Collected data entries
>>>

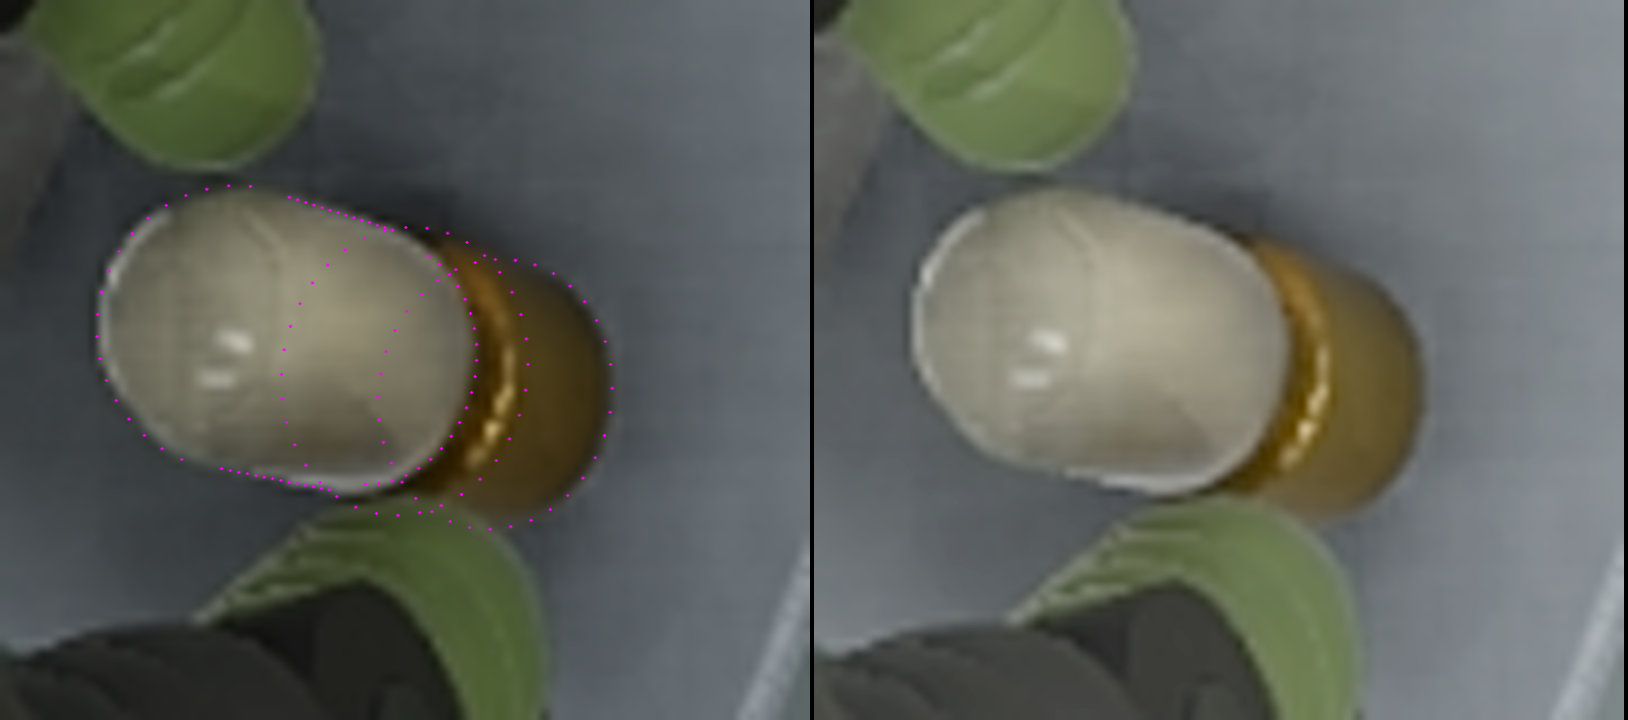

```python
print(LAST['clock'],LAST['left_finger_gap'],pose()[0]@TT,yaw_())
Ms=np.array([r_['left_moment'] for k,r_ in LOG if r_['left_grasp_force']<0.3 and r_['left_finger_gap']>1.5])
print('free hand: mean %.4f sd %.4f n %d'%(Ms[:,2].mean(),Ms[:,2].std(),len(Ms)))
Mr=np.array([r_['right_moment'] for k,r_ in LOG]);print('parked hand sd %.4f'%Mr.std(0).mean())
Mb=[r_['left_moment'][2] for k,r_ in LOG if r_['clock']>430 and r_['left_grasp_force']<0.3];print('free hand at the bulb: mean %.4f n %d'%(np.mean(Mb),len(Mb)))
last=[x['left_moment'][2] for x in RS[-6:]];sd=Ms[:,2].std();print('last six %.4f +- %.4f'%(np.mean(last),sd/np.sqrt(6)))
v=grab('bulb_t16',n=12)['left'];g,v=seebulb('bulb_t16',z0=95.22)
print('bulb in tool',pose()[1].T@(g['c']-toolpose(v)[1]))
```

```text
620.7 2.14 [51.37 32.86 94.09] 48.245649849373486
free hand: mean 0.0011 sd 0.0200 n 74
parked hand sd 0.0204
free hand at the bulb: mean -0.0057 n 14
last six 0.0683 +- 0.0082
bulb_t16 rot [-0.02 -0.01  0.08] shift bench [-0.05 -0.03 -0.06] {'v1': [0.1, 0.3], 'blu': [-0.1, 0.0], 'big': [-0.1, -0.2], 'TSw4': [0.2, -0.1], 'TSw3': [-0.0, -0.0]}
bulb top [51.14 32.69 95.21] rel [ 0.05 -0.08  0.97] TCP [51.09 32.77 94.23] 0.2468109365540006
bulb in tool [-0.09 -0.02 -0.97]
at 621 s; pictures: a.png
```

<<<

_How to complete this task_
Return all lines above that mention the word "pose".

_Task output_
print(LAST['clock'],LAST['left_finger_gap'],pose()[0]@TT,yaw_())
print('bulb in tool',pose()[1].T@(g['c']-toolpose(v)[1]))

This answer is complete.